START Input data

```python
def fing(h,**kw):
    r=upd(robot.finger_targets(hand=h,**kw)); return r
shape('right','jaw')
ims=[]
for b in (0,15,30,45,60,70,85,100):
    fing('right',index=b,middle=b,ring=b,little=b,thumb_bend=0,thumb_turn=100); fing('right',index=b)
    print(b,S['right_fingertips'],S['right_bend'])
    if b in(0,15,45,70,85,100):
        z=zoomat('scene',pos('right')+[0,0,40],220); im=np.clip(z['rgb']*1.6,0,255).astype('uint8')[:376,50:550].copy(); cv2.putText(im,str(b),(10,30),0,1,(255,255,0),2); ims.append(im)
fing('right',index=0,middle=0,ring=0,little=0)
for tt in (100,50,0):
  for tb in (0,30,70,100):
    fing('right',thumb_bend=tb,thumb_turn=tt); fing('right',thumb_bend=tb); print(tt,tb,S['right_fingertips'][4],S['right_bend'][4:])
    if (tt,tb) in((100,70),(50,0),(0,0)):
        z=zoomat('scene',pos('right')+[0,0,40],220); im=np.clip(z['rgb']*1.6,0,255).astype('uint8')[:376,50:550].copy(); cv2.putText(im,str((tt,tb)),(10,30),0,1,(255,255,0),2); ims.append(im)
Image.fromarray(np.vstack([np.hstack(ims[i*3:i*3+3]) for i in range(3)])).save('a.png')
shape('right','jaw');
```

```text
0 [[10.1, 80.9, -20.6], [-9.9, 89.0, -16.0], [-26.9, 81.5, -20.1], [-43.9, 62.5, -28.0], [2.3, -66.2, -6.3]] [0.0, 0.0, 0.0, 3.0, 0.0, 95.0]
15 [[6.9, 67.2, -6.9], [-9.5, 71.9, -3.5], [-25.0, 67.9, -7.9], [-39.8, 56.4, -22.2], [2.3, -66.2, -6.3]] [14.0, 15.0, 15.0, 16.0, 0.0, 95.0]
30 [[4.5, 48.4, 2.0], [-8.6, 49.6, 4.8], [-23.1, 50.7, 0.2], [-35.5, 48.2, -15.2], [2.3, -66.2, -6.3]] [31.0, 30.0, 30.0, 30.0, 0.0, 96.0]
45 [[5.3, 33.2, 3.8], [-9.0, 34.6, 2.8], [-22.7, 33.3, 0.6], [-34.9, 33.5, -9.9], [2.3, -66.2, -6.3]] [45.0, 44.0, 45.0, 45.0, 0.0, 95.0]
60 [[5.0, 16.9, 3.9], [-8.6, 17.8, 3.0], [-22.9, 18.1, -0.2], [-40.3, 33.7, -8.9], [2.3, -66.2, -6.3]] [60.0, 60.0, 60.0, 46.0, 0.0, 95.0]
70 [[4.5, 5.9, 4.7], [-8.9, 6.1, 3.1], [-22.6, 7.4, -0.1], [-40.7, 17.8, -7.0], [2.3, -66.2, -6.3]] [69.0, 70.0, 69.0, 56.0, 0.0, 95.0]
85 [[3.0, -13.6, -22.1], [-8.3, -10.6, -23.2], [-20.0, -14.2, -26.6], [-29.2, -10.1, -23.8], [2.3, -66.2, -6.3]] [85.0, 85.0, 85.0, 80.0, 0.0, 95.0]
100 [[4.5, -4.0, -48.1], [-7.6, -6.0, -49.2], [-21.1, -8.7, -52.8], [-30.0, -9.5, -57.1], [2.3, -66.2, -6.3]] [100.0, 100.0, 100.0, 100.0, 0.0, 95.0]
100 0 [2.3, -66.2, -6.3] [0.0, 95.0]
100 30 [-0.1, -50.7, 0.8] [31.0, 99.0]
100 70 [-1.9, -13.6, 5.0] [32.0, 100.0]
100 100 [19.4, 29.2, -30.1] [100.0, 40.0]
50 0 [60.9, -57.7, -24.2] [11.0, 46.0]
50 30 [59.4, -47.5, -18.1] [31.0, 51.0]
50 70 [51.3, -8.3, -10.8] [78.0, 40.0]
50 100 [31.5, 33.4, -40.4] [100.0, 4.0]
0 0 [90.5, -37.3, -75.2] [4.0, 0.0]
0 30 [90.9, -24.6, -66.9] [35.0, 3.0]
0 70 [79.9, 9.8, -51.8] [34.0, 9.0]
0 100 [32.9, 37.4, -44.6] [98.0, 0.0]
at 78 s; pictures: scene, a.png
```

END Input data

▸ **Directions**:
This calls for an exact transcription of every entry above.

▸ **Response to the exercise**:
```python
def fing(h,**kw):
    r=upd(robot.finger_targets(hand=h,**kw)); return r
shape('right','jaw')
ims=[]
for b in (0,15,30,45,60,70,85,100):
    fing('right',index=b,middle=b,ring=b,little=b,thumb_bend=0,thumb_turn=100); fing('right',index=b)
    print(b,S['right_fingertips'],S['right_bend'])
    if b in(0,15,45,70,85,100):
        z=zoomat('scene',pos('right')+[0,0,40],220); im=np.clip(z['rgb']*1.6,0,255).astype('uint8')[:376,50:550].copy(); cv2.putText(im,str(b),(10,30),0,1,(255,255,0),2); ims.append(im)
fing('right',index=0,middle=0,ring=0,little=0)
for tt in (100,50,0):
  for tb in (0,30,70,100):
    fing('right',thumb_bend=tb,thumb_turn=tt); fing('right',thumb_bend=tb); print(tt,tb,S['right_fingertips'][4],S['right_bend'][4:])
    if (tt,tb) in((100,70),(50,0),(0,0)):
        z=zoomat('scene',pos('right')+[0,0,40],220); im=np.clip(z['rgb']*1.6,0,255).astype('uint8')[:376,50:550].copy(); cv2.putText(im,str((tt,tb)),(10,30),0,1,(255,255,0),2); ims.append(im)
Image.fromarray(np.vstack([np.hstack(ims[i*3:i*3+3]) for i in range(3)])).save('a.png')
shape('right','jaw');
```

```text
0 [[10.1, 80.9, -20.6], [-9.9, 89.0, -16.0], [-26.9, 81.5, -20.1], [-43.9, 62.5, -28.0], [2.3, -66.2, -6.3]] [0.0, 0.0, 0.0, 3.0, 0.0, 95.0]
15 [[6.9, 67.2, -6.9], [-9.5, 71.9, -3.5], [-25.0, 67.9, -7.9], [-39.8, 56.4, -22.2], [2.3, -66.2, -6.3]] [14.0, 15.0, 15.0, 16.0, 0.0, 95.0]
30 [[4.5, 48.4, 2.0], [-8.6, 49.6, 4.8], [-23.1, 50.7, 0.2], [-35.5, 48.2, -15.2], [2.3, -66.2, -6.3]] [31.0, 30.0, 30.0, 30.0, 0.0, 96.0]
45 [[5.3, 33.2, 3.8], [-9.0, 34.6, 2.8], [-22.7, 33.3, 0.6], [-34.9, 33.5, -9.9], [2.3, -66.2, -6.3]] [45.0, 44.0, 45.0, 45.0, 0.0, 95.0]
60 [[5.0, 16.9, 3.9], [-8.6, 17.8, 3.0], [-22.9, 18.1, -0.2], [-40.3, 33.7, -8.9], [2.3, -66.2, -6.3]] [60.0, 60.0, 60.0, 46.0, 0.0, 95.0]
70 [[4.5, 5.9, 4.7], [-8.9, 6.1, 3.1], [-22.6, 7.4, -0.1], [-40.7, 17.8, -7.0], [2.3, -66.2, -6.3]] [69.0, 70.0, 69.0, 56.0, 0.0, 95.0]
85 [[3.0, -13.6, -22.1], [-8.3, -10.6, -23.2], [-20.0, -14.2, -26.6], [-29.2, -10.1, -23.8], [2.3, -66.2, -6.3]] [85.0, 85.0, 85.0, 80.0, 0.0, 95.0]
100 [[4.5, -4.0, -48.1], [-7.6, -6.0, -49.2], [-21.1, -8.7, -52.8], [-30.0, -9.5, -57.1], [2.3, -66.2, -6.3]] [100.0, 100.0, 100.0, 100.0, 0.0, 95.0]
100 0 [2.3, -66.2, -6.3] [0.0, 95.0]
100 30 [-0.1, -50.7, 0.8] [31.0, 99.0]
100 70 [-1.9, -13.6, 5.0] [32.0, 100.0]
100 100 [19.4, 29.2, -30.1] [100.0, 40.0]
50 0 [60.9, -57.7, -24.2] [11.0, 46.0]
50 30 [59.4, -47.5, -18.1] [31.0, 51.0]
50 70 [51.3, -8.3, -10.8] [78.0, 40.0]
50 100 [31.5, 33.4, -40.4] [100.0, 4.0]
0 0 [90.5, -37.3, -75.2] [4.0, 0.0]
0 30 [90.9, -24.6, -66.9] [35.0, 3.0]
0 70 [79.9, 9.8, -51.8] [34.0, 9.0]
0 100 [32.9, 37.4, -44.6] [98.0, 0.0]
at 78 s; pictures: scene, a.png
```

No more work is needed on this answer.